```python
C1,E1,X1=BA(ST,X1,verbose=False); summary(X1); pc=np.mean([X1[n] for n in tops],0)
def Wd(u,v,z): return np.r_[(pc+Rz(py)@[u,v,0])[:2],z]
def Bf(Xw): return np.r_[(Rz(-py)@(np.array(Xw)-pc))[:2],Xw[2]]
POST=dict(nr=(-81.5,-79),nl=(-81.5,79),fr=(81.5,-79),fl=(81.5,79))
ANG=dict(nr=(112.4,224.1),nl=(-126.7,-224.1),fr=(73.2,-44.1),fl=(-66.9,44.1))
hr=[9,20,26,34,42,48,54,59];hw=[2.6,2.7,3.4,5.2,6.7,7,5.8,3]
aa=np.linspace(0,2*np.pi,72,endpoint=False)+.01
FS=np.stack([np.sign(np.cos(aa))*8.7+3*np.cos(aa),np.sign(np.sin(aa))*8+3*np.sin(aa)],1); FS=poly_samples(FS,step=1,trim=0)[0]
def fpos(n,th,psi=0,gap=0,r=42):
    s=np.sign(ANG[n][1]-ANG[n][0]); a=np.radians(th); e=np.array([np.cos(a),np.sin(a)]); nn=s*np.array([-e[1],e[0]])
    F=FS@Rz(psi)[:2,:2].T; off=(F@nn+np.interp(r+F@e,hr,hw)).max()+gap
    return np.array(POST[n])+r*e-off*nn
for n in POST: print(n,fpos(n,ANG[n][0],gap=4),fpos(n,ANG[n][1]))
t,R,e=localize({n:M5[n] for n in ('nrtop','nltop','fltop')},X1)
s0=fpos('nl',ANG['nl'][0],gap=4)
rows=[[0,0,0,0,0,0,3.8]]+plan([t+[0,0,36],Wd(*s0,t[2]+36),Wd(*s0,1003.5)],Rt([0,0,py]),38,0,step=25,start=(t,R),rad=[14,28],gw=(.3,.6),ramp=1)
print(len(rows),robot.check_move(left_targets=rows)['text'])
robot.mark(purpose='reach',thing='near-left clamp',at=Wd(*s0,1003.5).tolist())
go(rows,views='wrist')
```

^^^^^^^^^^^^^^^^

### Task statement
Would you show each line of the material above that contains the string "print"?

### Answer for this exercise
for n in POST: print(n,fpos(n,ANG[n][0],gap=4),fpos(n,ANG[n][1]))
print(len(rows),robot.check_move(left_targets=rows)['text'])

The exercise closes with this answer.